Orthopedic-device makers continue to bounce back. The companies have been hurt in the past by pricing pressures on their artificial joints and government investigations of their business practices. Now, however, some experts sense relief on the way -- and, in fact, believe that the companies could be poised for their strongest performance in years. Wachovia analyst Michael Matson kicked off 2007 with an upgrade of the entire sector -- and a special endorsement of industry leader Zimmer ( ZMH) -- in anticipation of that rally. "We expect 2007 to be a better year for the orthopedics firms, particularly the larger ones, given stable pricing and mix, less reimbursement uncertainty, an improved product cycle and favorable exchange rates," Matson wrote on Wednesday. Meanwhile, "we believe it is possible but unlikely that (industry probes) will be resolved during 2007. A resolution of the cases could be a positive catalyst since it would remove a major overhang" on the group. Matson says prices for reconstructive joints -- pressured downward last year -- could actually rise by as much as 3% in 2007. For starters, he says, Medicare has stepped up its payments for joint-replacement surgeries this year. Before, he notes, Medicare offered more modest increases that failed to offset the rising cost of joint implants used in the operations. Thus, he adds, hospitals started to lose money on some Medicare joint-replacements and pressured device makers to lower their prices as a result.

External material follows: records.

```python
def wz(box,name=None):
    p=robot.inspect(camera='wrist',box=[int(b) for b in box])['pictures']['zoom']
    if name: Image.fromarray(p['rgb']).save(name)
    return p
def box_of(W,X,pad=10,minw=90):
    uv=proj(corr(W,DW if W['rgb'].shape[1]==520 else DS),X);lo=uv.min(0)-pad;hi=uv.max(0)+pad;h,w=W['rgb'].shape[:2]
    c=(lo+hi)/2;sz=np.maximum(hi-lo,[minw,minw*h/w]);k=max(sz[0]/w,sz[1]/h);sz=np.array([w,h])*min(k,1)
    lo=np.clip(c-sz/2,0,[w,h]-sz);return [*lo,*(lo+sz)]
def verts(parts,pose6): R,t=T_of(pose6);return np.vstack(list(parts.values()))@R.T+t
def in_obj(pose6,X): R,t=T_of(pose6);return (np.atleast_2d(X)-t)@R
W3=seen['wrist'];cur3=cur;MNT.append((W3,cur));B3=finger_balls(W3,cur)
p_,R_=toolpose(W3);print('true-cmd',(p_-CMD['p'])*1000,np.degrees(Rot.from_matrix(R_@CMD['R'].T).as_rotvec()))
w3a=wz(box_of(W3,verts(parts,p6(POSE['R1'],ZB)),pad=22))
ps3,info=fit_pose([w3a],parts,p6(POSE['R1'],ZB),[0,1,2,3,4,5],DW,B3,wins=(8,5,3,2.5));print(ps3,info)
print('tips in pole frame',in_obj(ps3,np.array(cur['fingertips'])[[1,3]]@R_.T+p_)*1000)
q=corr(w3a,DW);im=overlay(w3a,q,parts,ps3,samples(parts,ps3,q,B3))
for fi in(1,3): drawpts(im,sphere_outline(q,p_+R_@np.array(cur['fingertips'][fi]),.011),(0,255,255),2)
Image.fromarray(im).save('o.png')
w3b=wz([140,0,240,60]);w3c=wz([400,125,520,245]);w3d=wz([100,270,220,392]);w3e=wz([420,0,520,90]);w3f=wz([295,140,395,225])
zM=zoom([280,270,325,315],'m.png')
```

But by now, Matson says, many larger hospital systems have already implemented cost-control programs -- widely criticized by orthopedic surgeons -- that will probably not be repeated going forward. Still, he adds, smaller hospital companies have started testing similar programs that could pressure, but not worsen, orthopedic prices this year. Matson looks for product mix, boosted by a string of new and pricier offerings, to help the industry out. He highlights hip-resurfacing systems, which offer an alternative to total hip replacements, as the biggest driver. But "not all companies will have hip-resurfacing products during 2007," he adds. "And those that do not may see slower growth in their hip business." Smith & Nephew ( SNN) introduced the first hip-resurfacing system to the U.S. market last year. Wright Medical ( WMGI) hopes to follow up with its own hip resurfacing system very soon. Matson recommends Wright, his favorite small-cap pick, as a turnaround story with potential upside from its new offering. His firm owns at least 1% of Wright's shares itself and hopes to secure investment banking business from the company going forward. This week, Matson started recommending industry giant Zimmer as well. He notes that Zimmer will soon start touting an important new product of its own. "Zimmer plans to launch a massive direct-to-consumer (DTC) ad campaign around its Gender Solutions knee in early 2007," Mason wrote when upgrading the company's stock from neutral to overweight on Wednesday. "We view this as a bullish sign for the entire industry since past orthopedic DTC campaigns have tended to drive increased growth across the industry."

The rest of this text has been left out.